Uma mulher que caça ervilhas com uma forquilha que tira do cabelo, outra que regurgita por culpa do riso, e outra a quem o governo manda aviões para espioná-la até quando leva flores ao túmulo do falecido esposo são algumas de suas companheiras.
Se era difícil entrar em um manicômio dizendo a verdade (e um século atrás nada era mais fácil do que considerar uma mulher louca), previsível era o final: Magda se desfizera de sua carteira de jornalista para que ninguém pudesse descobrir sua identidade. Tentar convencer o médico de sua sanidade mental com base em argumentos tais como o de que não estava louca, que na realidade era jornalista e tinha ido ali para escrever, era algo que qualquer outra interna poderia ter contado, e ninguém a teria levado a sério.
Se há algo de que a jornalista não desdenhava, além do humor, era a lógica mais pura e a compreensão, em um mundo que para ela se apresentava mais simples do que para os médicos ou os desesperados que recorriam aos adivinhos.
Quando o diretor de Assistência Social lhe entregou os dados estatísticos relacionados com restaurantes e albergues aonde ia quem não tinha nada, propôs a ela que “desse uma voltinha” por lá. Donato foi taxativa: “Não, muito obrigada, não me interessa”. Claro que lhe interessava, mas algo tão superficial era insuficiente para uma mulher que necessitava mendigar para sentir a fome. Na realidade, já havia feito isso.

Magda e o Marido, Salvador Bartolozzi, fundaram o Teatro Pinocho em 1929
Magda e o Marido, Salvador Bartolozzi, fundaram o Teatro Pinocho em 1929
Antes daquela entrevista Donato havia passado uma semana comendo entre mendigos, com um nome falso gravado no cartão. Às vezes pouco importava o tempo de espera, conformava-se com o segundo e terceiro turno no refeitório. Do último a maioria fugia como da peste. E claro que tinham fome, mas Donato também entende: “Acho que fugir assim do último turno é uma questão de amor próprio. A pessoa pode ser pobre e não querer se contentar com as sobras dos demais, não é verdade?”. Quando preparava a reportagem En la Cola de los Hambrientos (Na fila dos Esfomeados), a jornalista se sentiu na selva, rodeada de animais, indefesa, inferior, entorpecida. Mas não perdeu o sentido do humor. Na fila só havia uma conversa possível: a comida. Uma garota afirma que no ano anterior deixou de ir ao refeitório porque encontrara uma batata rodeada de cabelos. Alguém lhe esclarece: “Agora já não há batatas, há vagens”. Magda Donato fica pensando: “Respiro tranquilizada, como se existissem menos probabilidades capilares nas vagens do que nas batatas”.
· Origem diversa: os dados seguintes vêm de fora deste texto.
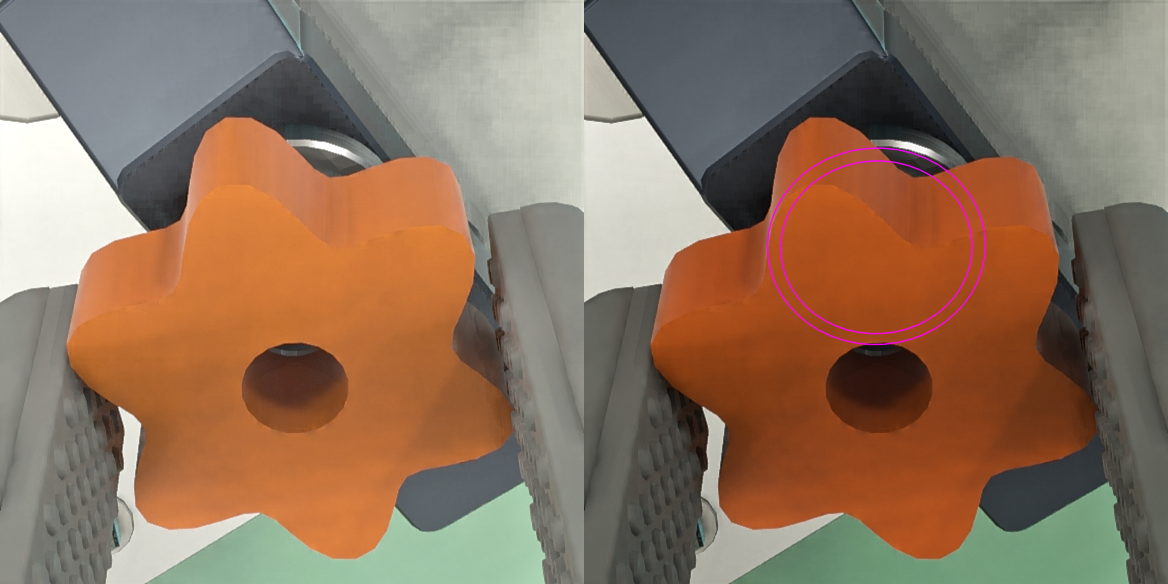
Magda Donato se fez passar por uma jovem francesa perfeitamente preparada para atender as chamadas no consultório de um suposto adivinho índio. Como mademoiselle Marie conseguiu o trabalho e descobriu que o adivinho, que a incentivava a rejeitar clientes para aparentar que estava sendo muito solicitado, nem sequer era índio, mas de Guadalajara.
Parece que gostou da experiência, porque também se infiltrou no consultório de outra adivinha. Quando Xantina “consegue” afastar a mulher do amado de sua cliente, vangloria-se de ter feito com que fiquem “juntos para sempre”. Ao que Donato faz uma ressalva: “Juntos para sempre? Isso acontecerá, sem dúvida, se na América não derem com outra Xantina, não?”
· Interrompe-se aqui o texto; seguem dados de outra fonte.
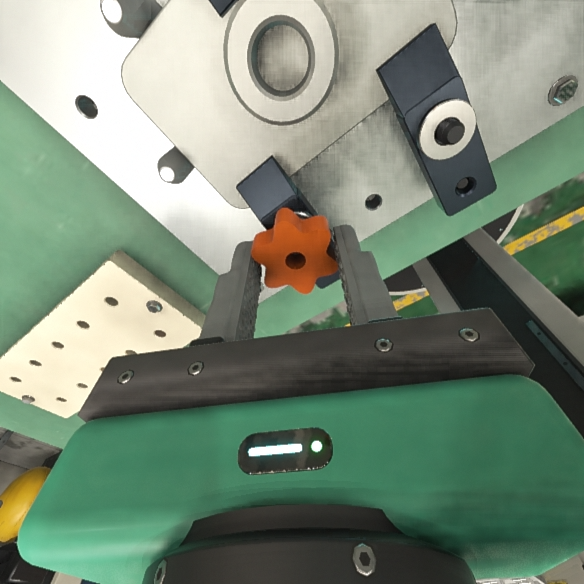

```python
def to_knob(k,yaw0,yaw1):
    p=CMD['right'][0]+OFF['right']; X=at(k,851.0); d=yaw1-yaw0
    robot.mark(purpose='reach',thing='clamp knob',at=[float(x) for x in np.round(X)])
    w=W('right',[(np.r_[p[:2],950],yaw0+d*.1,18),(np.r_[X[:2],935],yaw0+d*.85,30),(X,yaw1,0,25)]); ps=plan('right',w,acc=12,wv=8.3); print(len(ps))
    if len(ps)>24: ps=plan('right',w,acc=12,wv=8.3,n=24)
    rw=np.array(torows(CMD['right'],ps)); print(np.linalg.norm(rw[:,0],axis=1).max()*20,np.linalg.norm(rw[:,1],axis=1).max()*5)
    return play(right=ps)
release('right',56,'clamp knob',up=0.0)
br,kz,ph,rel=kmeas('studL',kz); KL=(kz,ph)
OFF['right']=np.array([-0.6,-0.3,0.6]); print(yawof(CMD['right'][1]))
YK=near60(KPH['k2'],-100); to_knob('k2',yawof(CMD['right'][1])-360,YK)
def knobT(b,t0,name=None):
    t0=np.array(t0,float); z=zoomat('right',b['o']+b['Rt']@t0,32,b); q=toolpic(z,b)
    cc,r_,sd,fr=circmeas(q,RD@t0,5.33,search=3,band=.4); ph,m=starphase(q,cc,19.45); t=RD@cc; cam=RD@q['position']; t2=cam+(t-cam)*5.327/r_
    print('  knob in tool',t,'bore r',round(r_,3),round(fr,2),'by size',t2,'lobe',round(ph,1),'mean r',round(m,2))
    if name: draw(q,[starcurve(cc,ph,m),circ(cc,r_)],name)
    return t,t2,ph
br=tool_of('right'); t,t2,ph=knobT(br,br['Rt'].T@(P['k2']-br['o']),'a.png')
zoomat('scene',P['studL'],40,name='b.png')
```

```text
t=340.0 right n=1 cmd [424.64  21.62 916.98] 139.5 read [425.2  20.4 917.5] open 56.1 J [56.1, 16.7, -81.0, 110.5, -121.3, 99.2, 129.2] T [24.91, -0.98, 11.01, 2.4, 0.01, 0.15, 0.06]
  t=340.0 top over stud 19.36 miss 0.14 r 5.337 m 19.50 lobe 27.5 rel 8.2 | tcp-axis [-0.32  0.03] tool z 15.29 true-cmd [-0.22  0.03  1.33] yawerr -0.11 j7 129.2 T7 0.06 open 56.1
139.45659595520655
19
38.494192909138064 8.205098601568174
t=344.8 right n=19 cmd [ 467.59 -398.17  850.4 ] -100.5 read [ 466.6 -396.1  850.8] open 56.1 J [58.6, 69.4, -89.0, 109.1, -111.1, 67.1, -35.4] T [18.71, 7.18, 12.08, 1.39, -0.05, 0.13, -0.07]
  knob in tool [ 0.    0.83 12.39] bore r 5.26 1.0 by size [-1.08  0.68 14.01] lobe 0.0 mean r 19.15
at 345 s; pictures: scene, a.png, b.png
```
Com uma amiga, Magda Donato tramou uma falsa denúncia. Sua amiga teve de acusá-la de uma briga de rua, cuja multa Magda Donato se negou a pagar, para forçar sua ida para a prisão, onde passou fome e aprendeu como fazer uma cama de verdade.
A literatura infantil era sua outra paixão. Encontrou o par perfeito quando conheceu o desenhista Salvador Bartolozzi, no mesmo ano em que começou a colaborar com a imprensa. Ambos exploraram sua imaginação compartilhando suas vidas e trabalhando juntos: ela, escrevendo histórias, e ele, ilustrando-as. Conseguiram renovar a literatura infantil na Espanha. Em 1929, fundaram o Teatro Pinocho (Pinóquio), onde davam vida aos personagens de suas histórias.
Depois da Guerra Civil Espanhola, o casal se exilou na França. Chegaram a Paris quando irrompeu a Segunda Guerra Mundial e tiveram que recorrer a um segundo exílio, sem nem sequer se alojar na cidade. No México, Magda Donato alcançou um enorme sucesso como atriz de teatro e séries. Em 1960 viveu seu momento de glória ao interpretar o personagem da velha em As Cadeiras, de Ionesco, obra dirigida por Alejandro Jodorowsky e que ela havia traduzido do francês. Essa interpretação lhe valeu o prêmio de melhor atriz do Agrupamento de Críticos de Teatro.  Mas Salvador já não estava ali para celebrar com ela: havia morrido dez anos antes.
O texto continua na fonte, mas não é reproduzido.